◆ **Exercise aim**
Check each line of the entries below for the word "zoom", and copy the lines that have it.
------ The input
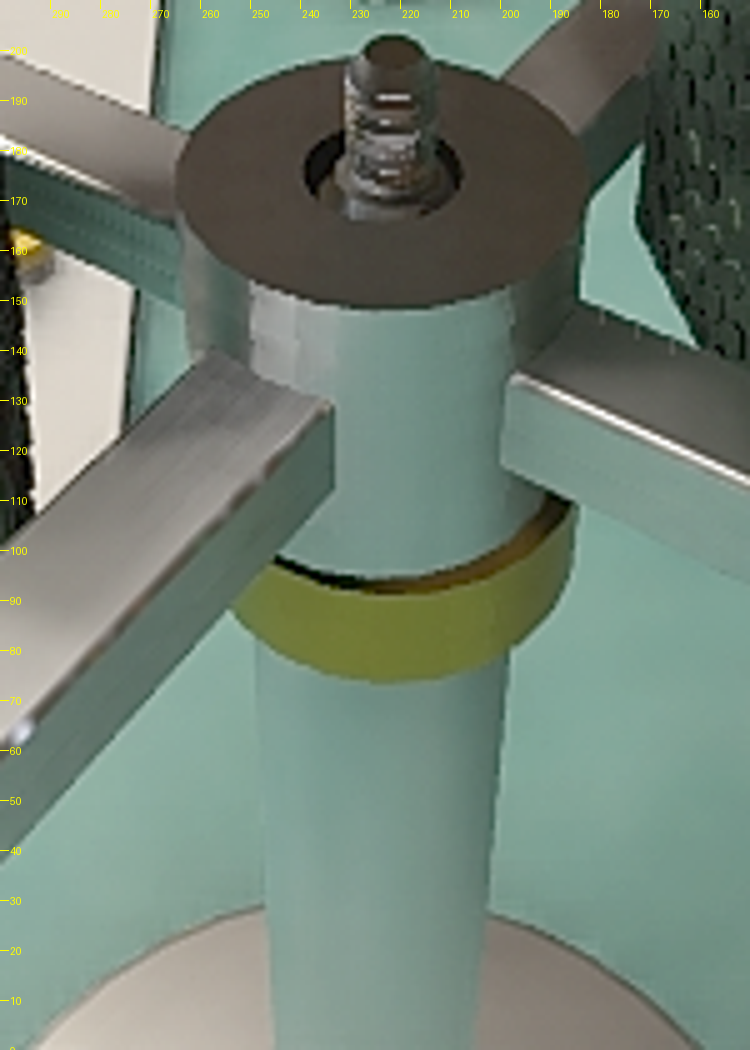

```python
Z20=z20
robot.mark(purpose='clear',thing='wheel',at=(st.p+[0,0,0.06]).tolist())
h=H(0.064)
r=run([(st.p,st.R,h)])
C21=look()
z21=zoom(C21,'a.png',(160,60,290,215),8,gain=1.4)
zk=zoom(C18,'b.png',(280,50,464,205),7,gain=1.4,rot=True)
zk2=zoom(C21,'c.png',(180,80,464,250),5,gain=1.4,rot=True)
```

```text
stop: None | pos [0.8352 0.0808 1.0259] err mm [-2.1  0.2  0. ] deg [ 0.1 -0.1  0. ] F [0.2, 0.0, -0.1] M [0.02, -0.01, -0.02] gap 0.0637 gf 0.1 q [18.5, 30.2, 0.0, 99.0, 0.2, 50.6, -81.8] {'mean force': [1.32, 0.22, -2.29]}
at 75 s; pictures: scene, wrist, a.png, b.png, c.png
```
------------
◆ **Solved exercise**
z21=zoom(C21,'a.png',(160,60,290,215),8,gain=1.4)
zk=zoom(C18,'b.png',(280,50,464,205),7,gain=1.4,rot=True)
zk2=zoom(C21,'c.png',(180,80,464,250),5,gain=1.4,rot=True)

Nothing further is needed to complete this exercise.